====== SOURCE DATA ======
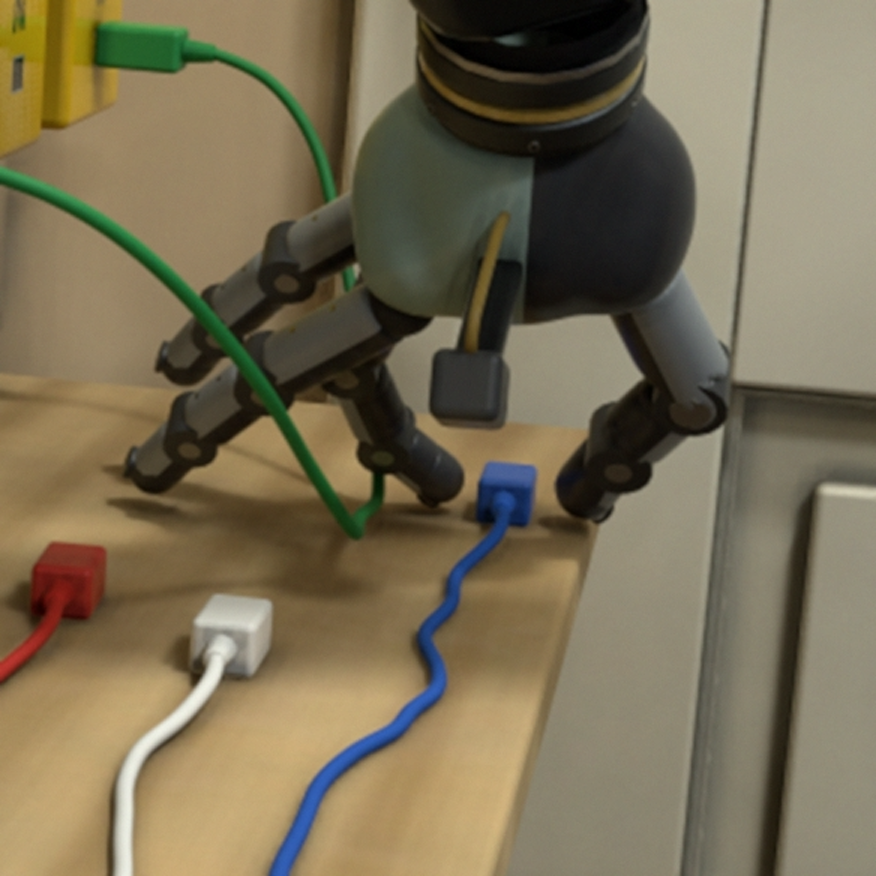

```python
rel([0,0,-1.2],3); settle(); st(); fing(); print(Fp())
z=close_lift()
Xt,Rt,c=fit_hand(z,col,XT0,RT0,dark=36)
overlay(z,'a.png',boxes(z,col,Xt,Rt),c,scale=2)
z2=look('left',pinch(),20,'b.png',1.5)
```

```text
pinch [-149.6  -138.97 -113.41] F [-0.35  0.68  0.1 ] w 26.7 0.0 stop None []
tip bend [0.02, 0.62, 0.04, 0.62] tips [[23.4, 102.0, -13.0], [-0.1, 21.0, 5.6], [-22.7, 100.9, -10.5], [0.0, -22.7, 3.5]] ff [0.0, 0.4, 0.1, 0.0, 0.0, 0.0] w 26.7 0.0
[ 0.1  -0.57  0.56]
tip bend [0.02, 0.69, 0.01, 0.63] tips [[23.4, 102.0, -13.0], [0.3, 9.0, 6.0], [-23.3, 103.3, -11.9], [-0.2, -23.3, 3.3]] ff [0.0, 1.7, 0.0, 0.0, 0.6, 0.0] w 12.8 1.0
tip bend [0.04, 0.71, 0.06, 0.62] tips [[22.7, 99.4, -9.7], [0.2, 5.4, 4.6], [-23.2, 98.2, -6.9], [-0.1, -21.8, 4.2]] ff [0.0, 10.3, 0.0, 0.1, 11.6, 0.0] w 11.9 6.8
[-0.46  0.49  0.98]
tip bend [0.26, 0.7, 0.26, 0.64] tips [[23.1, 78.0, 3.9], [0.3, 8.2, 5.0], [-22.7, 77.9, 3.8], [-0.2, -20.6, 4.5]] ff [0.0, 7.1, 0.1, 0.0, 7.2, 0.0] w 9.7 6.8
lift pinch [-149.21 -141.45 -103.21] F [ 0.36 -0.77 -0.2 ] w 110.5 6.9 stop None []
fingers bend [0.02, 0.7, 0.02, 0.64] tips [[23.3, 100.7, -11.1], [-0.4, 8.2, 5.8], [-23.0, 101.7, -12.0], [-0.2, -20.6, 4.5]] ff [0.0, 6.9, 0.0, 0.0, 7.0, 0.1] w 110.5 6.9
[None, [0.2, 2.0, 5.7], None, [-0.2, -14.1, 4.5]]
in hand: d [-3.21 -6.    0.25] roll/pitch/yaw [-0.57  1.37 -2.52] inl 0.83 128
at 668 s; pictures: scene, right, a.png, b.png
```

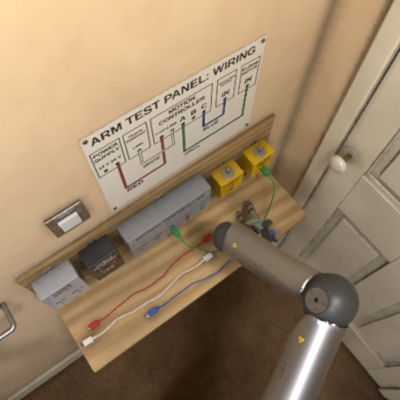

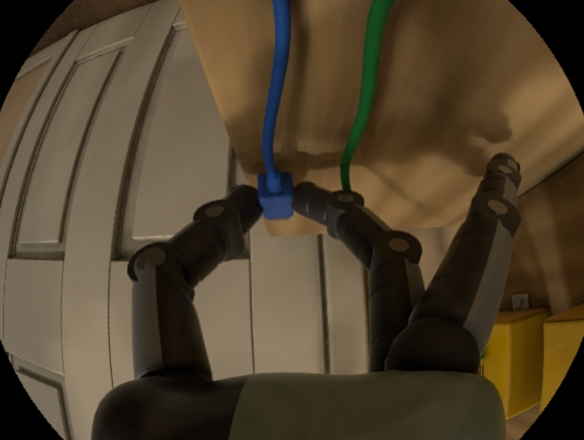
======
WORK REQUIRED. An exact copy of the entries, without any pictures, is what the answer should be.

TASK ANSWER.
```python
rel([0,0,-1.2],3); settle(); st(); fing(); print(Fp())
z=close_lift()
Xt,Rt,c=fit_hand(z,col,XT0,RT0,dark=36)
overlay(z,'a.png',boxes(z,col,Xt,Rt),c,scale=2)
z2=look('left',pinch(),20,'b.png',1.5)
```

```text
pinch [-149.6  -138.97 -113.41] F [-0.35  0.68  0.1 ] w 26.7 0.0 stop None []
tip bend [0.02, 0.62, 0.04, 0.62] tips [[23.4, 102.0, -13.0], [-0.1, 21.0, 5.6], [-22.7, 100.9, -10.5], [0.0, -22.7, 3.5]] ff [0.0, 0.4, 0.1, 0.0, 0.0, 0.0] w 26.7 0.0
[ 0.1  -0.57  0.56]
tip bend [0.02, 0.69, 0.01, 0.63] tips [[23.4, 102.0, -13.0], [0.3, 9.0, 6.0], [-23.3, 103.3, -11.9], [-0.2, -23.3, 3.3]] ff [0.0, 1.7, 0.0, 0.0, 0.6, 0.0] w 12.8 1.0
tip bend [0.04, 0.71, 0.06, 0.62] tips [[22.7, 99.4, -9.7], [0.2, 5.4, 4.6], [-23.2, 98.2, -6.9], [-0.1, -21.8, 4.2]] ff [0.0, 10.3, 0.0, 0.1, 11.6, 0.0] w 11.9 6.8
[-0.46  0.49  0.98]
tip bend [0.26, 0.7, 0.26, 0.64] tips [[23.1, 78.0, 3.9], [0.3, 8.2, 5.0], [-22.7, 77.9, 3.8], [-0.2, -20.6, 4.5]] ff [0.0, 7.1, 0.1, 0.0, 7.2, 0.0] w 9.7 6.8
lift pinch [-149.21 -141.45 -103.21] F [ 0.36 -0.77 -0.2 ] w 110.5 6.9 stop None []
fingers bend [0.02, 0.7, 0.02, 0.64] tips [[23.3, 100.7, -11.1], [-0.4, 8.2, 5.8], [-23.0, 101.7, -12.0], [-0.2, -20.6, 4.5]] ff [0.0, 6.9, 0.0, 0.0, 7.0, 0.1] w 110.5 6.9
[None, [0.2, 2.0, 5.7], None, [-0.2, -14.1, 4.5]]
in hand: d [-3.21 -6.    0.25] roll/pitch/yaw [-0.57  1.37 -2.52] inl 0.83 128
at 668 s; pictures: scene, right, a.png, b.png
```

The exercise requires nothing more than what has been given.